By plane, it is viewed as a massive land art piece composed of white sheets, reminiscent of Christo’s wrappings. Hence the term “lençóis maranhenses,” meaning “sheets of Maranhão,” used to describe these faux fabrics that seem to dry in the sun while their folds, shaped by the wind, create the typical arabesques of sandy deserts. Except that this desert has a unique feature that no other can boast: under the seasonal accumulation of rain, a fleeting river of diamonds emerges in the form of “lagoas,” lagoons that alternate between emerald and crystalline. In this astonishing desert stretched across seventy kilometers of coastline in the northern Nordeste region, up to 1,600 millimeters of rain falls annually, more than in Glasgow, Scotland, for example. These rains, concentrated from January to June, gradually transform the landscape month by month: between each dune, clay depressions fill with freshwater. Thus, at the end of the rainy season, one observes a landscape that is undoubtedly among the most spectacular in the country. From dolines that can reach up to a hundred meters in diameter and several meters in depth, with curves so perfect they recall the sensual shapes of Brasília’s public buildings designed by architect Oscar Niemeyer. But this is a landscape to be wary of. When it doesn’t rain, temperatures can soar to forty degrees Celsius and, in this reflective sand universe, can be quite overwhelming. Indeed, the panorama is so astonishing it can be mind-boggling.

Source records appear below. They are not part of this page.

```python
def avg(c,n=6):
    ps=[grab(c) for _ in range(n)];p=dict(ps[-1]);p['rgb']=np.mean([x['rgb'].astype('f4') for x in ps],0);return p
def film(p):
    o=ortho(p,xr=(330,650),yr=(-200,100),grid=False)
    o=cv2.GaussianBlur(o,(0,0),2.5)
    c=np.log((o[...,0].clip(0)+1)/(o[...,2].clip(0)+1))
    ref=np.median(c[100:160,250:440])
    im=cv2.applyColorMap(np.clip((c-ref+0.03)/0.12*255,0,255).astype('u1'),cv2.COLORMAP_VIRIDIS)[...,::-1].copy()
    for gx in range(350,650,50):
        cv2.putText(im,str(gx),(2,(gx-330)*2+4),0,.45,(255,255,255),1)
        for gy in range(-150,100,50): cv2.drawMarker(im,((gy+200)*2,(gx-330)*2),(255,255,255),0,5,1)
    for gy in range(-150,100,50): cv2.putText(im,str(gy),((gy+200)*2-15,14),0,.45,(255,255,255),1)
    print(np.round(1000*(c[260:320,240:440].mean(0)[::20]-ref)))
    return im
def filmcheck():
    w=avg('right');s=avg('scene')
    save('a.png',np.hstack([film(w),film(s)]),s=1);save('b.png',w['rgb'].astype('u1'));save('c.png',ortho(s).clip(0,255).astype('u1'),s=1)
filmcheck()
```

Paradisiacal beaches in the middle of the desert, a cross between the Maldives and the Sahara, how is this possible? This phenomenon is due to the alluvium of the Parnaíba River, which separates the states of Maranhão and Piauí to the south. Carried to the Atlantic Ocean, it has been pushed by tides towards the beach for 10,000 years and then by trade winds inland. Upon encountering the first obstacle, the grains accumulate to form a dune. All that’s needed is rain to turn the clay intervals into pools.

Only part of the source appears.